November 18, 2013
By Dan Namowitz
It’s been a long, bouncy flight in the clouds. Now, as two pilots in a vintage single near the destination, they delight to break out into sunlight, and gladly relinquish the IFR clearance that has brought them from the New England coast to within range of New York’s Albany International Airport.
Ragged ridges of the Berkshire Hills of western Massachusetts remain to be crossed. But after traversing 100 miles of front, going visual is a great relief.
Note to new instrument pilots: Even in the weather-prone Northeast, flights like this are the exception, not the rule—welcome news, perhaps, to newcomers who have confided disappointment at IFR encounters consisting of a brief climb or descent through clouds on trips flown mainly in visual conditions.
No one in that aircraft would have minded a meteorologically mundane mission. The left-seater, depleted from hand-flying in moderate turbulence and rain, was grateful to be spared an unfamiliar instrument approach in shifty winds.
But about those ridges: Straddling V2, they can redirect airflow strongly enough to be charted (on the sectional) as a soaring milieu.
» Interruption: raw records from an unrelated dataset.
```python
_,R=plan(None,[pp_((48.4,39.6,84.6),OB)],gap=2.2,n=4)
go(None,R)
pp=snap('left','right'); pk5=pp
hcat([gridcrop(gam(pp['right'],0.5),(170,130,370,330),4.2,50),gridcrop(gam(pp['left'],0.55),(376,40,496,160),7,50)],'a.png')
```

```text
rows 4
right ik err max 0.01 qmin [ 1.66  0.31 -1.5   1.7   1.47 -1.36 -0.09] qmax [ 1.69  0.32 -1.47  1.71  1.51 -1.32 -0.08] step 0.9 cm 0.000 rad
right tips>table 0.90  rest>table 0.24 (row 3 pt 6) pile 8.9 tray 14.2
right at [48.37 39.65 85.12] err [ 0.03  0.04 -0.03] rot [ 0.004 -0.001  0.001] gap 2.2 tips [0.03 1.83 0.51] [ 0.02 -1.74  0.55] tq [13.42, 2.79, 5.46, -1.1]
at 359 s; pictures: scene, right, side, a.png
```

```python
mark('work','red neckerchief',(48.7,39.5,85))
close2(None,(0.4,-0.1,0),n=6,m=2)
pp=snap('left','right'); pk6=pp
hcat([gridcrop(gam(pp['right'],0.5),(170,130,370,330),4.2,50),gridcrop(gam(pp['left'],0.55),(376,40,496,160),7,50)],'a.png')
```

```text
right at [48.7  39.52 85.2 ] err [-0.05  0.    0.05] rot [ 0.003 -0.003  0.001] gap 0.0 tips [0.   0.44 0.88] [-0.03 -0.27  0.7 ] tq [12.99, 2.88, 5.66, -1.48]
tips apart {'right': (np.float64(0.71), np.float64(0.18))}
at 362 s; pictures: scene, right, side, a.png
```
Now a weary instrument pilot must pick a way through, high enough to clear, and low enough to maintain VFR—while approaching the ridges from the downwind side, where any rotor-effect turbulence will make its presence felt.
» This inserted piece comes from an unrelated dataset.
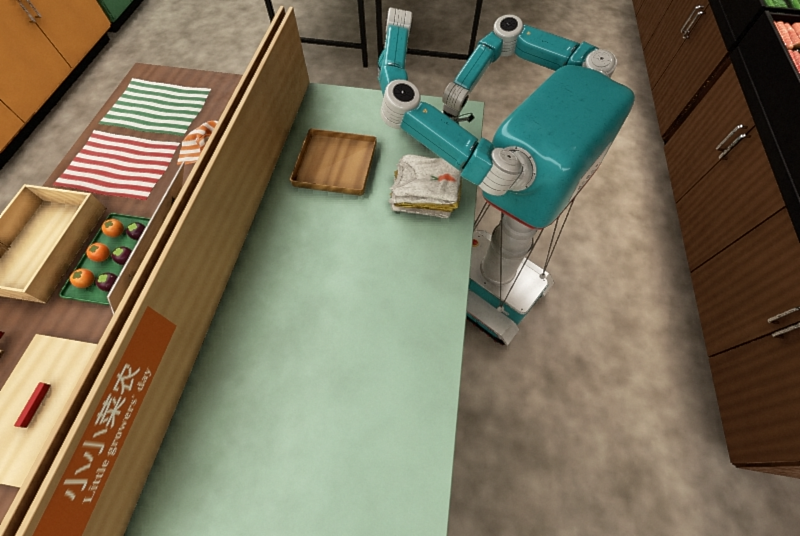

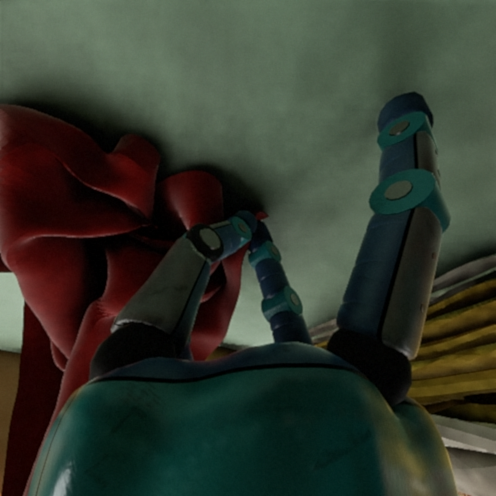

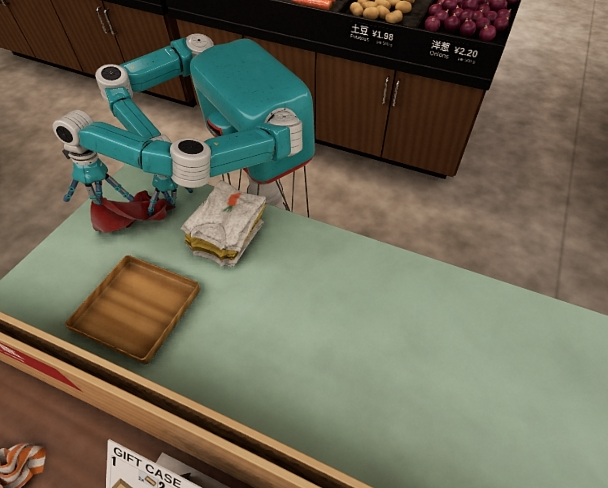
Was IFR-for-VFR a good trade?
Before this phase of the flight, terrain was of no concern—a state of situational awareness underscored by the topographic blankness of IFR charts and approach plates (that show waterways and obstacles but not—except in mountainous areas—major landforms).
Although instrument pilots learn the obstacle clearances afforded by minimum enroute altitudes and protected areas, and memorize approach minimums and missed-approach routings, the underlying terrain features that are responsible for the numbers get no special emphasis.
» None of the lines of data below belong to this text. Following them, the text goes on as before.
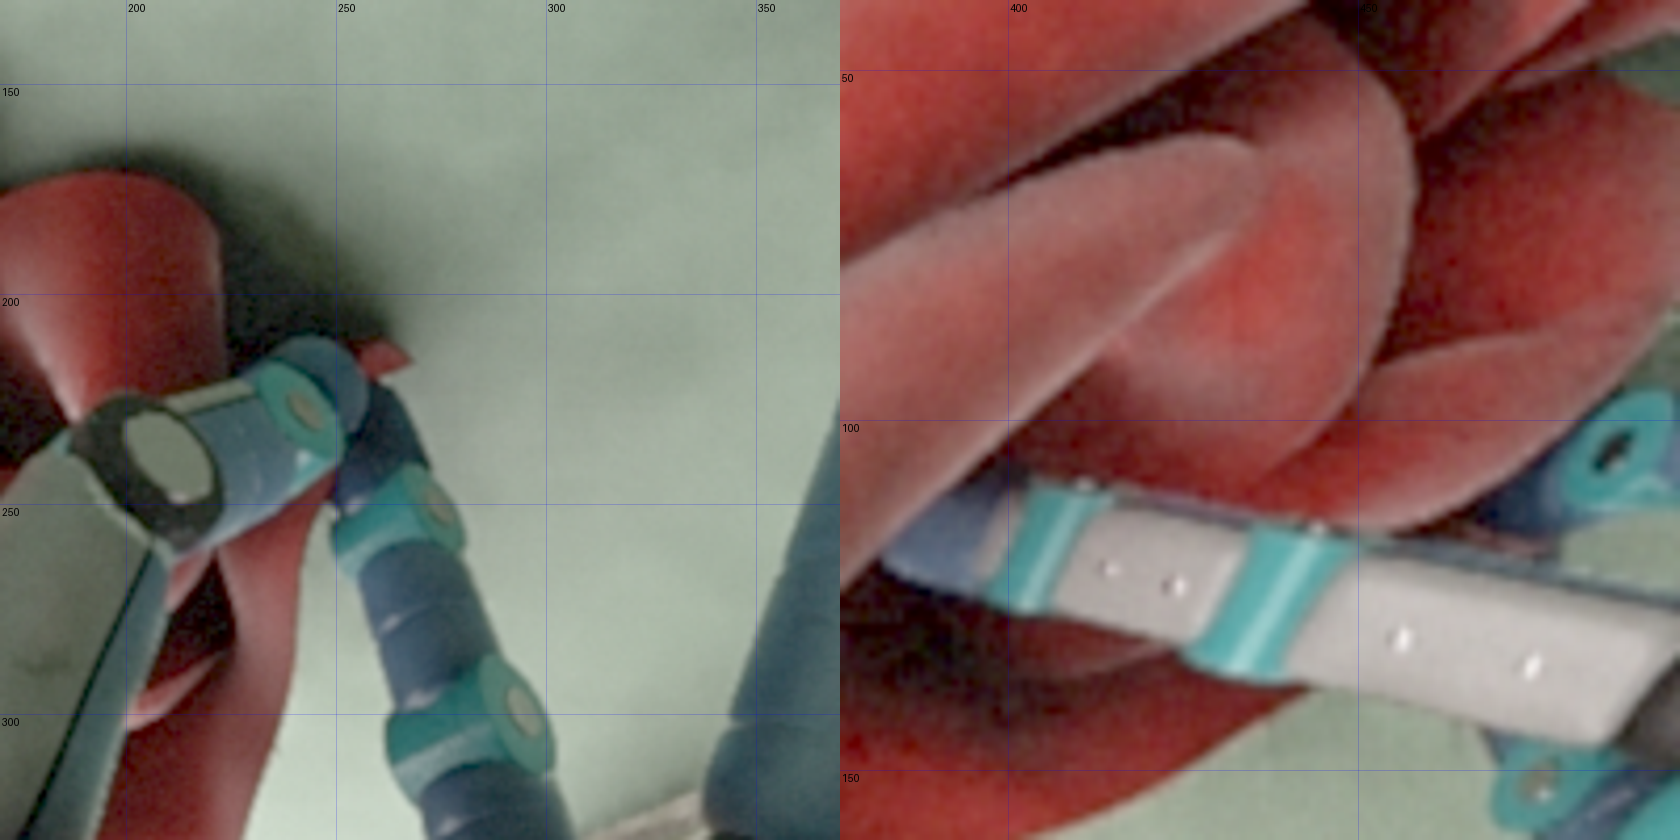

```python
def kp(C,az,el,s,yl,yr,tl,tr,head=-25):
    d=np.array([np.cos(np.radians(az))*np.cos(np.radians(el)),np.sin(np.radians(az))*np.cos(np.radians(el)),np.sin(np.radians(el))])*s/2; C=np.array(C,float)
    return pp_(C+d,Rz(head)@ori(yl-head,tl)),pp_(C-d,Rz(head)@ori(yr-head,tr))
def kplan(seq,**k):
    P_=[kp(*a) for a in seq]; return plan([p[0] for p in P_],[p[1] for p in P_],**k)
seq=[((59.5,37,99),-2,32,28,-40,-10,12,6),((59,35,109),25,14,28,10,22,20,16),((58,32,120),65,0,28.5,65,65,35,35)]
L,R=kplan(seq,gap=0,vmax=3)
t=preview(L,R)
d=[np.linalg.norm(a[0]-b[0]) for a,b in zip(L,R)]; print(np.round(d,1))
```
If the day arrives for a new IFR pilot to take on the challenge of that apocryphal IFR flight imagined during training, be assured that after prolonged flight by instrument references, any chance to return to visual flying will be a strong temptation. But will it be the safe call?
The answer can only be found in two sources of information: the weather ahead, and the terrain below. So bring that VFR chart along, and have it within reach.
Dan Namowitz is an aviation writer and flight instructor. He has been a pilot since 1985 and an instructor since 1990.